Stephen Colbert gave a poetic speech after The Late Show won the top late-night Emmy, two months after being canceled.
The Late Show With Stephen Colbert won the Emmy for Outstanding Talk Series, beating The Daily Show, which has won the award for the last two years, and Jimmy Kimmel Live!. It marks the CBS’ show’s first ever win in the main late-night category, a category that had been dominated by Last Week Tonight with John Oliver since Colbert took over the franchise from David Letterman.
Colbert took the high-road, starting his speech by thanking CBS.
“I want to thank CBS for giving us the privilege to be part of the late-night tradition, which I hope continues long after we’re no longer doing this show,” he said.
“Ten years ago, in September of 2015, Spike Jonze stopped by my office and said, ‘What do you want this show to be about? I said, ‘Ah, Spike, I don’t know how you could do it, but I kind of want to do a a late-night comedy show that was about love. I don’t know if I ever figured that out, but at a certain point, and you can guess what that point was, I realized that in some ways, we were doing a late-night comedy show about loss and that’s related to love, because sometimes you only truly know how much you love something when you get a sense that you might be losing it,” he added.
“Ten years later, in September of 2025, I have never loved my country more desperately. God bless America. Stay strong. Be brave and if the elevator tries to bring you down, go crazy and punch a higher floor,” he concluded.
It marks The Late Show’s second Emmy of the year after Jim Hoskinson won the award for Outstanding Directing for a Variety Series at last weekend’s Creative Arts Emmys.
That award was The Late Show with Stephen Colbert’s first ever Emmy, despite having 33 nominations.
Colbert himself is no stranger to the gold statuette, having picked up the award for Outstanding Variety Series (the category’s former name) twice in 2013 and 2014 for his Comedy Central series The Colbert Report.
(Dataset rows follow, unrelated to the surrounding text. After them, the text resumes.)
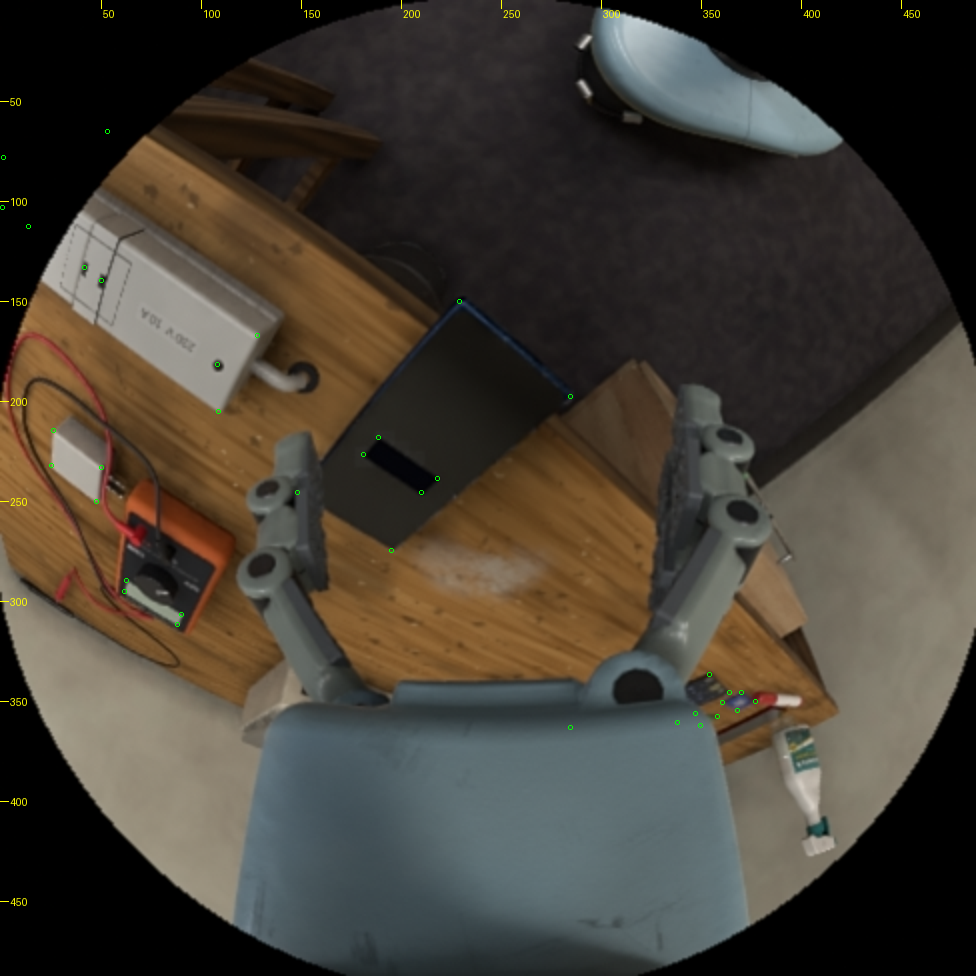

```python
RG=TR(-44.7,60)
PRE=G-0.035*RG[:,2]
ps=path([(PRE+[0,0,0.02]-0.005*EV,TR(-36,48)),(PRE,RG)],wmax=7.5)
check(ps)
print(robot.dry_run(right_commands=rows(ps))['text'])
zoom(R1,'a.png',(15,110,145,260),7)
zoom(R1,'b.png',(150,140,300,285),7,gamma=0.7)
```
The show was the favorite to pick up this year’s award ever since it was unceremoniously canceled by CBS in July. The TV Academy voters clearly love the victim narrative and they also love a talk show host willing to mock their own network. For instance, The Late Show with David Letterman won the award five straight years between 1998 and 2002.
The Late Show with Stephen Colbert was axed in July, days after the comedian called Paramount Global’s $16M settlement of President Trump’s lawsuit a “big fat bribe.”
This came ahead of the closure of David Ellison’s Skydance Media’s deal to acquire the company, which had been mired in politics thanks to President Trump.
CBS said that the move was “purely a financial decision against a challenging backdrop in late night” and was “not related in any way to the show’s performance, content or other matters happening at Paramount”.
The Late Show with Stephen Colbert will end in May 2026 so this year’s award is not its last opportunity to win an Emmy; the show will undoubtedly be in the running to win the award next year with its final run of shows.